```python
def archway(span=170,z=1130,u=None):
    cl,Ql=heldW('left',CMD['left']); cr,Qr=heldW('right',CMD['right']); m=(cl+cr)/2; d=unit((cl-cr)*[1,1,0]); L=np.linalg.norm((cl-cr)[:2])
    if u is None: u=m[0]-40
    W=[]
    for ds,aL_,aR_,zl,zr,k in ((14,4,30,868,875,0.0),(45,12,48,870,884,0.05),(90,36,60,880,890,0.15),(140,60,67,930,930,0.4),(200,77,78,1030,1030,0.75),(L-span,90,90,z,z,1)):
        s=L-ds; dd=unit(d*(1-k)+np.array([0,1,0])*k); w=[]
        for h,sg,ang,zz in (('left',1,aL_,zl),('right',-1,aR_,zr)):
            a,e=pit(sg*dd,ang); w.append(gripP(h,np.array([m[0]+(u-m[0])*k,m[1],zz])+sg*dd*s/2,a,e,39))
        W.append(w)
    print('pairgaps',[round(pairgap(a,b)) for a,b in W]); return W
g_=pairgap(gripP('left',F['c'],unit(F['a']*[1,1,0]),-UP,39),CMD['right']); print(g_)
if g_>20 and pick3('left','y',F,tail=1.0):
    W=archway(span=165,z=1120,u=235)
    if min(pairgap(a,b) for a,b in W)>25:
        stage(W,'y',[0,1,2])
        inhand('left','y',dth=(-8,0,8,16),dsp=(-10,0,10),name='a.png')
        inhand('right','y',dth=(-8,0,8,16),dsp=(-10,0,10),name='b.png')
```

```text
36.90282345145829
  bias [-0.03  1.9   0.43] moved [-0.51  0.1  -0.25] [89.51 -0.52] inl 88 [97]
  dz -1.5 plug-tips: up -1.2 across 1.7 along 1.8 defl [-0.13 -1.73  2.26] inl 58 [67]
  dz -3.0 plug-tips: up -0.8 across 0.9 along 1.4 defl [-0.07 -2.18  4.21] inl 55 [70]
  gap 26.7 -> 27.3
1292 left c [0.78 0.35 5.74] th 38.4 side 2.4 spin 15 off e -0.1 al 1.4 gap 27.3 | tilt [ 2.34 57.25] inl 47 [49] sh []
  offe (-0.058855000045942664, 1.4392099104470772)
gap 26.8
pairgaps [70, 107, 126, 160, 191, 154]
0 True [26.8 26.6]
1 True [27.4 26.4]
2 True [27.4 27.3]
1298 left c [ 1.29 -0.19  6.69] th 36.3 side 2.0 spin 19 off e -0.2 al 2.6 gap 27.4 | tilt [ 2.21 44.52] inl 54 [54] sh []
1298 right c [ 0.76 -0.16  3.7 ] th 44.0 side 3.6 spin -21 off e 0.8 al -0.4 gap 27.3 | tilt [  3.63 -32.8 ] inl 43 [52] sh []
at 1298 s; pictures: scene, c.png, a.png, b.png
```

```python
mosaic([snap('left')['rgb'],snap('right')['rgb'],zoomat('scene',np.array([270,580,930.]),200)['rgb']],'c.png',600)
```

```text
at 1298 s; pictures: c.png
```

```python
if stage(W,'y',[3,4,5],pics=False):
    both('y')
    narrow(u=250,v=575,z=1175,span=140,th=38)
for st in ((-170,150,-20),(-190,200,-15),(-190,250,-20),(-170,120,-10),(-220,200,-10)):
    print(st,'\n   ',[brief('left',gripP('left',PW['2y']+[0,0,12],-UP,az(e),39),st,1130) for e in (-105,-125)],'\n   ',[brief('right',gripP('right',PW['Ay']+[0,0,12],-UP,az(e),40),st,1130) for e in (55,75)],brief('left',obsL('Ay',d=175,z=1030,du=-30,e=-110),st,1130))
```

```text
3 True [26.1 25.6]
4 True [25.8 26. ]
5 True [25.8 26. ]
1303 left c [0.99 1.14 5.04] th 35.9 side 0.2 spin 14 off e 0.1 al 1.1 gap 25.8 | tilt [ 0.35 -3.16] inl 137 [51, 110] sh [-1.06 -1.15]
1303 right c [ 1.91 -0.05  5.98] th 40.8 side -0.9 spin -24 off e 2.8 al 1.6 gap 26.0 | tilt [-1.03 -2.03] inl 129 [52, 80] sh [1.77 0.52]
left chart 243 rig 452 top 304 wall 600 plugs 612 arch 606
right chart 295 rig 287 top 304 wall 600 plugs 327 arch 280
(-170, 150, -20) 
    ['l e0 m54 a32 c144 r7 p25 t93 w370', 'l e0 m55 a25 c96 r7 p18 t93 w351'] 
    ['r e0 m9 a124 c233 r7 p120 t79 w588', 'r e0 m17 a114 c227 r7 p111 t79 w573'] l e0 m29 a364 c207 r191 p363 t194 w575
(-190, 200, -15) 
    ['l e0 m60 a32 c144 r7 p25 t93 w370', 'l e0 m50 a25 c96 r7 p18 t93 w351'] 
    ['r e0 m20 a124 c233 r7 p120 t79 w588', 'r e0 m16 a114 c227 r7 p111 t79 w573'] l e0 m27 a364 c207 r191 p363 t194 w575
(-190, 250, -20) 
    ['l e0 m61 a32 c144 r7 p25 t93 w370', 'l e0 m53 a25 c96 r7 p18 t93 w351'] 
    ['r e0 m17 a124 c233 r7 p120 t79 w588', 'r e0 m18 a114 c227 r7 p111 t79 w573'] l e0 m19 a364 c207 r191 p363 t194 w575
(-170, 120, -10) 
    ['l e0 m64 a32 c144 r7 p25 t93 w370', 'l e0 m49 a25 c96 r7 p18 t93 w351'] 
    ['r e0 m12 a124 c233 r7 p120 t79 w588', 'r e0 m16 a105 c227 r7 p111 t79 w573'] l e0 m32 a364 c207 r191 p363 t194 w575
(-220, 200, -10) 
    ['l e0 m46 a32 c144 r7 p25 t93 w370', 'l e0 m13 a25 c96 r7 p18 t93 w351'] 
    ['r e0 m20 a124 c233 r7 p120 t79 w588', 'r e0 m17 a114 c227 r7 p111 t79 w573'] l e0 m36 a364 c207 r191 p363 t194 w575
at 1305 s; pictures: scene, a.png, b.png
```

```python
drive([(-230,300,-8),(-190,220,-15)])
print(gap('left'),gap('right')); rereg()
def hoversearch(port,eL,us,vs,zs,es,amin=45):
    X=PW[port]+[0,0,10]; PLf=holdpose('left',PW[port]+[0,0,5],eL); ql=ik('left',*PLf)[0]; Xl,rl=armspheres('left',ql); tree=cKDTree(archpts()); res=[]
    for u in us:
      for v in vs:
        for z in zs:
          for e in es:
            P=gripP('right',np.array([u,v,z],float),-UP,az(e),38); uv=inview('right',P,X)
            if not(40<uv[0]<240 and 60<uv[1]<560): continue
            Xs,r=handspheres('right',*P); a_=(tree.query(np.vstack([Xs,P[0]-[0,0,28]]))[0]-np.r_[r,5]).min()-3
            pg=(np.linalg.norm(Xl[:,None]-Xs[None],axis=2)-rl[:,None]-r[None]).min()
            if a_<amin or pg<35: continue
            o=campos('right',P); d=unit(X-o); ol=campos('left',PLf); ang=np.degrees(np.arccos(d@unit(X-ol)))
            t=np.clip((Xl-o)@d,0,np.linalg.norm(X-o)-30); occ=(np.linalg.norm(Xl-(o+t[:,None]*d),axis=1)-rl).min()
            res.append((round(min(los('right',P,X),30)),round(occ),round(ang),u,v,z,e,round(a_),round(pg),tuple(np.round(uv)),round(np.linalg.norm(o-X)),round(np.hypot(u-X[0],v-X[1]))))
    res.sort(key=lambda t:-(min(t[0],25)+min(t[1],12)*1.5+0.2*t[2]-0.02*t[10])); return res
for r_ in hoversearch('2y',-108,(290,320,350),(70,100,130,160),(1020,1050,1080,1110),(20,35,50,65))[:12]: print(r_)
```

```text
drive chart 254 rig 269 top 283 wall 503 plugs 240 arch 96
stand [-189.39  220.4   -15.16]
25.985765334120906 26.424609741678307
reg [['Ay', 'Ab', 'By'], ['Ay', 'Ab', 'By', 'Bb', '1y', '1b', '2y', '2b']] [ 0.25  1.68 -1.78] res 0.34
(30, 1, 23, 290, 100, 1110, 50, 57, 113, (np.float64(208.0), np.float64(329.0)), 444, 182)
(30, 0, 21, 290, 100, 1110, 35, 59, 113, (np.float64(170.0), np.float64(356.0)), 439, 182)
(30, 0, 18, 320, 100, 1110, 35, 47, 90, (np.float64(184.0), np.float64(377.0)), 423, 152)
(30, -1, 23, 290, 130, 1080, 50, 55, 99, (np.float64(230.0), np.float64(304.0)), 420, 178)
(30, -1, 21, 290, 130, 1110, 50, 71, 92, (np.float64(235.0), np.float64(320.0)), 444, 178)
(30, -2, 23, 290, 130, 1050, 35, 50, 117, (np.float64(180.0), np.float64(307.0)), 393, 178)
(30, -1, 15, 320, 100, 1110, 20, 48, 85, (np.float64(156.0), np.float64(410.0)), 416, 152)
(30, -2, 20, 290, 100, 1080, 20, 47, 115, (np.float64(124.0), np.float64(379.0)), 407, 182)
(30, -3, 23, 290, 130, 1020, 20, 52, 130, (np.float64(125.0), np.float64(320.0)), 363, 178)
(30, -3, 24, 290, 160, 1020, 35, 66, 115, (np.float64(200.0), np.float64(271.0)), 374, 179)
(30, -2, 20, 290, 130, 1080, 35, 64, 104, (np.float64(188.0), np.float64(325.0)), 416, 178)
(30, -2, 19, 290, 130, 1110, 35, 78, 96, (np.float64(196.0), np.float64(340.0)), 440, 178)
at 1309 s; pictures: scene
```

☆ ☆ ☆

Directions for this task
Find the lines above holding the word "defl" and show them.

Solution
  dz -1.5 plug-tips: up -1.2 across 1.7 along 1.8 defl [-0.13 -1.73  2.26] inl 58 [67]
  dz -3.0 plug-tips: up -0.8 across 0.9 along 1.4 defl [-0.07 -2.18  4.21] inl 55 [70]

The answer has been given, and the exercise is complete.